Badan Pusat Statistik (BPS) kembali merilis data terbaru terkait nilai Indeks Demokrasi Indonesia (IDI) per 2023. Dalam data tersebut, secara nasional Indonesia mendapatkan nilai 79,51 untuk demokrasi. Aspek kesetaraan meraih nilai paling tinggi, dengan mencapai nilai 83,74.
Berdasarkan nilai keseluruhan, nilai demokrasi pada 2023 mengalami sedikit penurunan dari 2022 yang mendapatkan nilai 80,41. Meskipun demikian, nilai demokrasi dua tahun terakhir sedikit lebih tinggi jika dibandingkan dengan 2021 yang mendapatkan nilai 78,12.
Aspek nilai demokrasi ini kembali diturunkan melalui indikator-indikator. Di skala pusat, indikator tersebut diturunkan ke dalam 14 bagian, di mana kesetaraan gender, partisipasi masyarakat dalam memengaruhi kebijakan publik melalui lembaga perwakilan, transparansi anggaran dalam bentuk penyediaan informasi APBN/D oleh pemerintah, dan pendidikan politik pada kader partai politik mendapat nilai sempurna tahun ini.
Nilai sempurna pada indikator kesetaraan gender mengindikasikan bahwa tidak adanya celah pada indikator tersebut. Akan tetapi, Indeks Ketimpangan Gender (IKG) 2023 yang juga dipublikasikan oleh BPS, masih berada di angka 0,447. Sedikit atau banyak, keberadaan ketimpangan gender masih dapat ditemukan.
Dari laporan World Economic Forum melalui Global Gender Gap Report 2023, indeks ketimpangan gender Indonesia mencapai skor 0,6971 dari 1. Artinya, masih ada celah atau ketimpangan yang terjadi di Indonesia sebelum mencapai nilai sempurna 1 tersebut. Bahkan, dalam laporan tersebut, Indonesia menduduki peringkat ke-87.

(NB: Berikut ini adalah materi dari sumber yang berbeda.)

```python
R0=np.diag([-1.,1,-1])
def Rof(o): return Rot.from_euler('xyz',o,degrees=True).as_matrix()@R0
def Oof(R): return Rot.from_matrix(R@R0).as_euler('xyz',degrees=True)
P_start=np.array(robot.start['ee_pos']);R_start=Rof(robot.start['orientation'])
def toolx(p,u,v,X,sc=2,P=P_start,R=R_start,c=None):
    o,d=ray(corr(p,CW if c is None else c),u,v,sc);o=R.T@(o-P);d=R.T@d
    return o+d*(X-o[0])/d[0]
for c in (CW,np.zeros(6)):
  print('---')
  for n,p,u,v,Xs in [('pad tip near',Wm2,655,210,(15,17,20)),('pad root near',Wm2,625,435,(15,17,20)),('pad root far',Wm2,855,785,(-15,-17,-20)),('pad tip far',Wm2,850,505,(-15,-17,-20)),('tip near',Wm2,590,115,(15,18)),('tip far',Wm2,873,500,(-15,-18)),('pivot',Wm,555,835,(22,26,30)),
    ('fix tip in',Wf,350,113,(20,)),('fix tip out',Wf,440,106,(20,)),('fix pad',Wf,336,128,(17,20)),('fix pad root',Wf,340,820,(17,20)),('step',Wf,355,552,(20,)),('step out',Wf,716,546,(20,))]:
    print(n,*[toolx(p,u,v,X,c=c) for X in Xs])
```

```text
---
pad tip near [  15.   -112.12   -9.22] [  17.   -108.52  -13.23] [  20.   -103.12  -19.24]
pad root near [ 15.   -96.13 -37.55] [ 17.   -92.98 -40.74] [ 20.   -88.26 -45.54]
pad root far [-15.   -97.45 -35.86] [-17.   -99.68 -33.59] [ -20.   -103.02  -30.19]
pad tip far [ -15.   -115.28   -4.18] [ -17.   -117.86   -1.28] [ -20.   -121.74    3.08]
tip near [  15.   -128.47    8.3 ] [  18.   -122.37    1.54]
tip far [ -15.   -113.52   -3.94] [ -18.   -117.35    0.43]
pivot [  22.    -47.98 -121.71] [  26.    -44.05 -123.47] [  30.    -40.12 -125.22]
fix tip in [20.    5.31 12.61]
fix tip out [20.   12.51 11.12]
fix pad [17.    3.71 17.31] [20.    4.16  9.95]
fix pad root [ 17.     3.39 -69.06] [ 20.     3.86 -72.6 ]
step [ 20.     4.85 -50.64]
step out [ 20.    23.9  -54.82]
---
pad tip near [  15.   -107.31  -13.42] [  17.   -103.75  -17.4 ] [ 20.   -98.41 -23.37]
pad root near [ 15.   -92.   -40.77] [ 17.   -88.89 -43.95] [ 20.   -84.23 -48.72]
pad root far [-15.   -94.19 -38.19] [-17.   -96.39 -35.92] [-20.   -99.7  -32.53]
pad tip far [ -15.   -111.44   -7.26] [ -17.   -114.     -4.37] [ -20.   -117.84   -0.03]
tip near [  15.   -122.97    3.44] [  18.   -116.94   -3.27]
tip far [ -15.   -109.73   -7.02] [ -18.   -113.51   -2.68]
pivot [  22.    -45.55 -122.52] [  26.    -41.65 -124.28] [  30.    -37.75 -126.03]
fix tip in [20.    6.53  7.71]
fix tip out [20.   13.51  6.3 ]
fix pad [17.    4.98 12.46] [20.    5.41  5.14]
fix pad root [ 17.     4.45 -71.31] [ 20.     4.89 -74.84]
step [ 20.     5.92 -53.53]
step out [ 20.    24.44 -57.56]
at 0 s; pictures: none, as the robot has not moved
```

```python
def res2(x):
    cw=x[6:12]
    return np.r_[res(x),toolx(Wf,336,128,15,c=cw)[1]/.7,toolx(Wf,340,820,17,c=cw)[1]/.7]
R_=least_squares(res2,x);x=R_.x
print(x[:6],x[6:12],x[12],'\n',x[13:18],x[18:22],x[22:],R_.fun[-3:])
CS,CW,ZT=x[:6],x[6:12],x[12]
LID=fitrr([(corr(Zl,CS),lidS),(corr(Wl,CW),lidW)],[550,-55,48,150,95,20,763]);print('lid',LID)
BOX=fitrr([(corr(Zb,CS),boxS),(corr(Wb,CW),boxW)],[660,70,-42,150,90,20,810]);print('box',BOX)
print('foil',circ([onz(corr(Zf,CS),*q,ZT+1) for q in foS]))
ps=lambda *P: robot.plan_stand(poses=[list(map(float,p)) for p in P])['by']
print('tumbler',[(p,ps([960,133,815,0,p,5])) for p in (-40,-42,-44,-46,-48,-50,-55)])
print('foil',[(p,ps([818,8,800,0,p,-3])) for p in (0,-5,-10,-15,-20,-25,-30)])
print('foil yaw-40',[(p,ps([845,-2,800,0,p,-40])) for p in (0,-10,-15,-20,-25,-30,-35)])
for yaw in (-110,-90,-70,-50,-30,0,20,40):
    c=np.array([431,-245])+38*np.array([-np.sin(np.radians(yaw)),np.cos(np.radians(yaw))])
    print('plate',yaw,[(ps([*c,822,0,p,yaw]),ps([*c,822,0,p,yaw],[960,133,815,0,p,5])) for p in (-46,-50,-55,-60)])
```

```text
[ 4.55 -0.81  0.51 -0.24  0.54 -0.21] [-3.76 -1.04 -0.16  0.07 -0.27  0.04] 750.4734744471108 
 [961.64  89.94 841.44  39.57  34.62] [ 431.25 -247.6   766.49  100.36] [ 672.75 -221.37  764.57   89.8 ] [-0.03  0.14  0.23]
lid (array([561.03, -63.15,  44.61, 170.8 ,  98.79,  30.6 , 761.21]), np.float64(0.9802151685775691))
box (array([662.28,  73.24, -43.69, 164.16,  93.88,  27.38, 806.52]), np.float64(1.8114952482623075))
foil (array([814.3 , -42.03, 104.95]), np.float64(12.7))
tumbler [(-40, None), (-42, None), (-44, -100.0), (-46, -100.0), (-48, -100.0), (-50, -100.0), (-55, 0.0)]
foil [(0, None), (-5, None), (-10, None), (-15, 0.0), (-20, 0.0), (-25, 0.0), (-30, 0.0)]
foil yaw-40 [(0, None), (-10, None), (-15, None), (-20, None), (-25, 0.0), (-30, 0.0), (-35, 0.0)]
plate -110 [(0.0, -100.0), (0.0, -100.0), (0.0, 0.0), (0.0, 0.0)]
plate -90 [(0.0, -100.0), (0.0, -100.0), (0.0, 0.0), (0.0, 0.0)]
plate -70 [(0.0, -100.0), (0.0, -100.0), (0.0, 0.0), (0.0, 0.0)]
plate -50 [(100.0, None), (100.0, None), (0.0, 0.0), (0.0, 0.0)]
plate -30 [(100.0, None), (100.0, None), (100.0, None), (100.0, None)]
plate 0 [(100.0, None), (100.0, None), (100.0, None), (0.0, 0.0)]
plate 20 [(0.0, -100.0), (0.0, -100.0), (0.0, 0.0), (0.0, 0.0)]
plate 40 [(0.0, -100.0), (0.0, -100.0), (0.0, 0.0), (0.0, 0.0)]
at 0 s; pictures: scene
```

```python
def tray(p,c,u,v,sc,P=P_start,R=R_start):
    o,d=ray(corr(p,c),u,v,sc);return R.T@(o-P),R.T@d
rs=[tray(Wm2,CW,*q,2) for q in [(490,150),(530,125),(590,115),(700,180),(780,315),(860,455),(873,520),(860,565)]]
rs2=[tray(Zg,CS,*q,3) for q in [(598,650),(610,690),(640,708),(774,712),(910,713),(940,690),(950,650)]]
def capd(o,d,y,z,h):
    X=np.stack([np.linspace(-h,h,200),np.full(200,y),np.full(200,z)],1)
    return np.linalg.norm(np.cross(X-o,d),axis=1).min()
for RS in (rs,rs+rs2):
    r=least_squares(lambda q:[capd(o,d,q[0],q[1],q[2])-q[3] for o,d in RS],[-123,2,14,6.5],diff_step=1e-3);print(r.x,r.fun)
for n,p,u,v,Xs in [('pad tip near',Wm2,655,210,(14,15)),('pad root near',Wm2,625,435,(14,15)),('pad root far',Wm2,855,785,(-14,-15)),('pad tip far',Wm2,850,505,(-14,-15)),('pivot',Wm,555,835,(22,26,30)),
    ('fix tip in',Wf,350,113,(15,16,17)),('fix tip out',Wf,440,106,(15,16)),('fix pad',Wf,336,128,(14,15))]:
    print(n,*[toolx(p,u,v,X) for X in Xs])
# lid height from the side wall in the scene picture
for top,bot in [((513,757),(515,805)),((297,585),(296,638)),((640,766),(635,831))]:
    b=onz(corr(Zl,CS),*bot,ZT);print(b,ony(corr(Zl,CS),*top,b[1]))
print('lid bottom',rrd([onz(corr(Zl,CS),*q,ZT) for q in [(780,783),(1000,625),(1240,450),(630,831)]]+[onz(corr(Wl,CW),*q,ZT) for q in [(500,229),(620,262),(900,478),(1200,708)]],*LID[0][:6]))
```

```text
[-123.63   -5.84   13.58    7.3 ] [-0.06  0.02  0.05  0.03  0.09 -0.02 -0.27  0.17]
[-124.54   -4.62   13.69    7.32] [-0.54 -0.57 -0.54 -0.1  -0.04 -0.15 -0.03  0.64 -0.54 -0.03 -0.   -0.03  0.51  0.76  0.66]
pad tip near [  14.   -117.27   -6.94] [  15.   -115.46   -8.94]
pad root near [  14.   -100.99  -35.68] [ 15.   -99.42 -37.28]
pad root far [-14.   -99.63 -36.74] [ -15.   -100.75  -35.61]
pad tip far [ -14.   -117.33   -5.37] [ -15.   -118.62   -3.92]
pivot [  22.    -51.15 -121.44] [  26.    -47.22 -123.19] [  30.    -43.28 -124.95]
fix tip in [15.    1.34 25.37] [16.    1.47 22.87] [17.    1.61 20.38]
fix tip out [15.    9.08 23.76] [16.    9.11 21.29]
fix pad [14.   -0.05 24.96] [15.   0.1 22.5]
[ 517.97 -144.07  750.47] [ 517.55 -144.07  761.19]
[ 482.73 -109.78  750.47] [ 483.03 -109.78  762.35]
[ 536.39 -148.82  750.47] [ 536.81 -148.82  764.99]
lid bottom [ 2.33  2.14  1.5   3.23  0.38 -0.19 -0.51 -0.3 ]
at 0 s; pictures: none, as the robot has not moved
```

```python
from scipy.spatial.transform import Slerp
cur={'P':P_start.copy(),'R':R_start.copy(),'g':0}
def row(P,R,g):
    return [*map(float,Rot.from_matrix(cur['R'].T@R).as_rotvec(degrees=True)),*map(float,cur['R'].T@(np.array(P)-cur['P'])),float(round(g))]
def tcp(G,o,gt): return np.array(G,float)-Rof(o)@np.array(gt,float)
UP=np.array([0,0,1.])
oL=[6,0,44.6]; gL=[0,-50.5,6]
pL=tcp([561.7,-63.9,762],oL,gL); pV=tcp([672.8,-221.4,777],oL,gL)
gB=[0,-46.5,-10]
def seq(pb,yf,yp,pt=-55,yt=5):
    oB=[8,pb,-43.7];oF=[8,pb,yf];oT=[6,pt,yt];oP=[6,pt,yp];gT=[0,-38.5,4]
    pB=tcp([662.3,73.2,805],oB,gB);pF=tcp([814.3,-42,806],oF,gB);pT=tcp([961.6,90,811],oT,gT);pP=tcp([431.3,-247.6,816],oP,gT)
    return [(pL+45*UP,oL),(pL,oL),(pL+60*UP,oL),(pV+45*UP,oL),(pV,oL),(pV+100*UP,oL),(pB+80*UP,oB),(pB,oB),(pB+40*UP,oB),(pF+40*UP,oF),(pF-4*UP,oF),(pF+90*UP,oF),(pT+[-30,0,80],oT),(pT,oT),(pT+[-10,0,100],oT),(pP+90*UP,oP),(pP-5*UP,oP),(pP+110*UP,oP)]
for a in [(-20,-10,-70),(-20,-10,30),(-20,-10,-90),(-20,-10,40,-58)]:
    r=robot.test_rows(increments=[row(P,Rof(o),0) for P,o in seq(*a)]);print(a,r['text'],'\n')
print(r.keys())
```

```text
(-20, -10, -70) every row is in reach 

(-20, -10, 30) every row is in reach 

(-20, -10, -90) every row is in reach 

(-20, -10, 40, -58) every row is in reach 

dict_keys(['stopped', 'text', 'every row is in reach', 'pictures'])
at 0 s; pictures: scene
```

Perihal keterlibatan masyarakat atas kebijakan publik, pada 2023 juga mendapat nilai sempurna. Akan tetapi, tahun ini kebijakan publik yang ramai menyita publik salah satunya adalah penetapan batas usia Capres-Cawapres.
Proses yang dinilai terburu-buru dan rentan kepentingan pribadi atau golongan, berakhir ditetapkan oleh Mahkamah Konstitusi.
“Bagaimana bisa gugatan yang sebelumnya ditolak, sedangkan gugatan yang baru masuk ini, tanggap 13 September, langsung diterima. Ada lagi soal perlibatan Ketua MK. Sejak awal ia bilang ia tidak ingin mengambil keputusan karena ada konflik kepentingan, tapi untuk putusan ini dia terlibat,” jelas pakar hukum UGM, Zainal Arifin Mochtar, pada situs resmi UGM (19/10/2023).
Nilai rendah untuk kinerja lembaga legislatif, sebagian telah tercermin dari survei kepuasan masyarakat yang memberi nilai rendah pula untuk DPR. Survei Litabgn Kompas pada 2023 menunjukkan adanya 76,2% responden yang tidak puas dengan kinerja DPR.
Selain itu, 43,8% responden juga menilai DPR cenderung menjadi perwakilan partai politik, bukan perwakilan rakyat. Dimana, unsur mementingkan kepentingan kelompok dalam hal ini partai politik, disepakati oleh 84,1% responden.